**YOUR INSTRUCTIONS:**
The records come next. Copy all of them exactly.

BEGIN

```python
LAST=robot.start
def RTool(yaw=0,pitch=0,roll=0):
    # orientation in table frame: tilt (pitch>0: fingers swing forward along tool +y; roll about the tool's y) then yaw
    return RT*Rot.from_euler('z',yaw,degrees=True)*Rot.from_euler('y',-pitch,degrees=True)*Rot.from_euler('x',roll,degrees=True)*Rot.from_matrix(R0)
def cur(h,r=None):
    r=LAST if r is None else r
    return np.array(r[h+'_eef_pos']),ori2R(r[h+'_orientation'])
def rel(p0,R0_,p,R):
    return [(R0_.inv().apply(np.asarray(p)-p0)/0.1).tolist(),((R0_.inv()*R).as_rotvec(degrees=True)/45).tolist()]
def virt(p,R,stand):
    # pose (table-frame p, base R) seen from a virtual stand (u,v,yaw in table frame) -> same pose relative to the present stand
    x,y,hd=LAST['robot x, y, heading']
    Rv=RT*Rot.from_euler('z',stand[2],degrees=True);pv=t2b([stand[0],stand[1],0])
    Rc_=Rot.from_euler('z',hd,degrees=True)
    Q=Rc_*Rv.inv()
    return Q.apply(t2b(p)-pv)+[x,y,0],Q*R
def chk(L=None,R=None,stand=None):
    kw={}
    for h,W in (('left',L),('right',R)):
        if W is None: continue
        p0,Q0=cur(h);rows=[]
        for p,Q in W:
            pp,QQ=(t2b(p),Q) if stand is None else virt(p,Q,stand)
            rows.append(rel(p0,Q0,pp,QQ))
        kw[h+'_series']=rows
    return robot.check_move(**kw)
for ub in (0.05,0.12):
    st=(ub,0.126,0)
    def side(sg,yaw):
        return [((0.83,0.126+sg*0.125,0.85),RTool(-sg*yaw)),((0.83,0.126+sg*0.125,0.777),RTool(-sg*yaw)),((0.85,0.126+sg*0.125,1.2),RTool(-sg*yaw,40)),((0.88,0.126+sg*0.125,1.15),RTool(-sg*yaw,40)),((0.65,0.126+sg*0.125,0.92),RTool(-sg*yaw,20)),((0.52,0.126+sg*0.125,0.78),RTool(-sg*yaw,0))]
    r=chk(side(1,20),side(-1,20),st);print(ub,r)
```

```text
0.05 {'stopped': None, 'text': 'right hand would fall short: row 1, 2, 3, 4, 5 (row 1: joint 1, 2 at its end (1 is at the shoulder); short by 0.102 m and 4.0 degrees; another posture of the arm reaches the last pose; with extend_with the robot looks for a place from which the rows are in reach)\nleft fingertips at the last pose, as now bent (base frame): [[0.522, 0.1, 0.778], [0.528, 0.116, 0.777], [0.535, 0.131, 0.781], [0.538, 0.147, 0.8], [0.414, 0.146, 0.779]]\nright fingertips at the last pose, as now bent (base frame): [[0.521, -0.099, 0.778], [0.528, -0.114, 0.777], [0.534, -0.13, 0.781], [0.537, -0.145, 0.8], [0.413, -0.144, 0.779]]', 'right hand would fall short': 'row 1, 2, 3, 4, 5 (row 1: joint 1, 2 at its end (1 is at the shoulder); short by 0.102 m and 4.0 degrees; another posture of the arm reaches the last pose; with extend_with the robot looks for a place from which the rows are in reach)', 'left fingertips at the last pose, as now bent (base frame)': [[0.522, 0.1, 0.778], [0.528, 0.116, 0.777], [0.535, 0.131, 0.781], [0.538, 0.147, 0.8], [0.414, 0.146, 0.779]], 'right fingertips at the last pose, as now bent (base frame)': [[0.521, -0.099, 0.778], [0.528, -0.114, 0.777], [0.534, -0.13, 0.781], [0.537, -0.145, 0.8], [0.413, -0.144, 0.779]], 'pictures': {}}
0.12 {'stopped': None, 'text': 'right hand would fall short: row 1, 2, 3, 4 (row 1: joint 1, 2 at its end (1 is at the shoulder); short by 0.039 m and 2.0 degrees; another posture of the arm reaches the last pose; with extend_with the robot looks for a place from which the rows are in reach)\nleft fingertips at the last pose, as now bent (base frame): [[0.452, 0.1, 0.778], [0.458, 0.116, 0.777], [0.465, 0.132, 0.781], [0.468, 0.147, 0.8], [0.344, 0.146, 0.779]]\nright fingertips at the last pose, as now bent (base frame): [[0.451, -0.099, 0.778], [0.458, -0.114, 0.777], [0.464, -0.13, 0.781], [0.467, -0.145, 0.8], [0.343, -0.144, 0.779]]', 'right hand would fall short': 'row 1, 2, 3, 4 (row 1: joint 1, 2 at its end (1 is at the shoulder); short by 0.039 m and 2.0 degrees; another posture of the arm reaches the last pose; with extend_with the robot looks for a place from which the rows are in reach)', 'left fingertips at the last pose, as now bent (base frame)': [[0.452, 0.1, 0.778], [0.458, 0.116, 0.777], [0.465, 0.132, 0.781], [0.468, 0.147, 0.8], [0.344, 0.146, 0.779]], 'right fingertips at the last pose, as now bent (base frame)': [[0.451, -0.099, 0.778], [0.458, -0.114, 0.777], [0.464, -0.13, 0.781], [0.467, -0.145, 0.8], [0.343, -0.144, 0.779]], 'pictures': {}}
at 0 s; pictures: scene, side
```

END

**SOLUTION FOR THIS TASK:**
```python
LAST=robot.start
def RTool(yaw=0,pitch=0,roll=0):
    # orientation in table frame: tilt (pitch>0: fingers swing forward along tool +y; roll about the tool's y) then yaw
    return RT*Rot.from_euler('z',yaw,degrees=True)*Rot.from_euler('y',-pitch,degrees=True)*Rot.from_euler('x',roll,degrees=True)*Rot.from_matrix(R0)
def cur(h,r=None):
    r=LAST if r is None else r
    return np.array(r[h+'_eef_pos']),ori2R(r[h+'_orientation'])
def rel(p0,R0_,p,R):
    return [(R0_.inv().apply(np.asarray(p)-p0)/0.1).tolist(),((R0_.inv()*R).as_rotvec(degrees=True)/45).tolist()]
def virt(p,R,stand):
    # pose (table-frame p, base R) seen from a virtual stand (u,v,yaw in table frame) -> same pose relative to the present stand
    x,y,hd=LAST['robot x, y, heading']
    Rv=RT*Rot.from_euler('z',stand[2],degrees=True);pv=t2b([stand[0],stand[1],0])
    Rc_=Rot.from_euler('z',hd,degrees=True)
    Q=Rc_*Rv.inv()
    return Q.apply(t2b(p)-pv)+[x,y,0],Q*R
def chk(L=None,R=None,stand=None):
    kw={}
    for h,W in (('left',L),('right',R)):
        if W is None: continue
        p0,Q0=cur(h);rows=[]
        for p,Q in W:
            pp,QQ=(t2b(p),Q) if stand is None else virt(p,Q,stand)
            rows.append(rel(p0,Q0,pp,QQ))
        kw[h+'_series']=rows
    return robot.check_move(**kw)
for ub in (0.05,0.12):
    st=(ub,0.126,0)
    def side(sg,yaw):
        return [((0.83,0.126+sg*0.125,0.85),RTool(-sg*yaw)),((0.83,0.126+sg*0.125,0.777),RTool(-sg*yaw)),((0.85,0.126+sg*0.125,1.2),RTool(-sg*yaw,40)),((0.88,0.126+sg*0.125,1.15),RTool(-sg*yaw,40)),((0.65,0.126+sg*0.125,0.92),RTool(-sg*yaw,20)),((0.52,0.126+sg*0.125,0.78),RTool(-sg*yaw,0))]
    r=chk(side(1,20),side(-1,20),st);print(ub,r)
```

```text
0.05 {'stopped': None, 'text': 'right hand would fall short: row 1, 2, 3, 4, 5 (row 1: joint 1, 2 at its end (1 is at the shoulder); short by 0.102 m and 4.0 degrees; another posture of the arm reaches the last pose; with extend_with the robot looks for a place from which the rows are in reach)\nleft fingertips at the last pose, as now bent (base frame): [[0.522, 0.1, 0.778], [0.528, 0.116, 0.777], [0.535, 0.131, 0.781], [0.538, 0.147, 0.8], [0.414, 0.146, 0.779]]\nright fingertips at the last pose, as now bent (base frame): [[0.521, -0.099, 0.778], [0.528, -0.114, 0.777], [0.534, -0.13, 0.781], [0.537, -0.145, 0.8], [0.413, -0.144, 0.779]]', 'right hand would fall short': 'row 1, 2, 3, 4, 5 (row 1: joint 1, 2 at its end (1 is at the shoulder); short by 0.102 m and 4.0 degrees; another posture of the arm reaches the last pose; with extend_with the robot looks for a place from which the rows are in reach)', 'left fingertips at the last pose, as now bent (base frame)': [[0.522, 0.1, 0.778], [0.528, 0.116, 0.777], [0.535, 0.131, 0.781], [0.538, 0.147, 0.8], [0.414, 0.146, 0.779]], 'right fingertips at the last pose, as now bent (base frame)': [[0.521, -0.099, 0.778], [0.528, -0.114, 0.777], [0.534, -0.13, 0.781], [0.537, -0.145, 0.8], [0.413, -0.144, 0.779]], 'pictures': {}}
0.12 {'stopped': None, 'text': 'right hand would fall short: row 1, 2, 3, 4 (row 1: joint 1, 2 at its end (1 is at the shoulder); short by 0.039 m and 2.0 degrees; another posture of the arm reaches the last pose; with extend_with the robot looks for a place from which the rows are in reach)\nleft fingertips at the last pose, as now bent (base frame): [[0.452, 0.1, 0.778], [0.458, 0.116, 0.777], [0.465, 0.132, 0.781], [0.468, 0.147, 0.8], [0.344, 0.146, 0.779]]\nright fingertips at the last pose, as now bent (base frame): [[0.451, -0.099, 0.778], [0.458, -0.114, 0.777], [0.464, -0.13, 0.781], [0.467, -0.145, 0.8], [0.343, -0.144, 0.779]]', 'right hand would fall short': 'row 1, 2, 3, 4 (row 1: joint 1, 2 at its end (1 is at the shoulder); short by 0.039 m and 2.0 degrees; another posture of the arm reaches the last pose; with extend_with the robot looks for a place from which the rows are in reach)', 'left fingertips at the last pose, as now bent (base frame)': [[0.452, 0.1, 0.778], [0.458, 0.116, 0.777], [0.465, 0.132, 0.781], [0.468, 0.147, 0.8], [0.344, 0.146, 0.779]], 'right fingertips at the last pose, as now bent (base frame)': [[0.451, -0.099, 0.778], [0.458, -0.114, 0.777], [0.464, -0.13, 0.781], [0.467, -0.145, 0.8], [0.343, -0.144, 0.779]], 'pictures': {}}
at 0 s; pictures: scene, side
```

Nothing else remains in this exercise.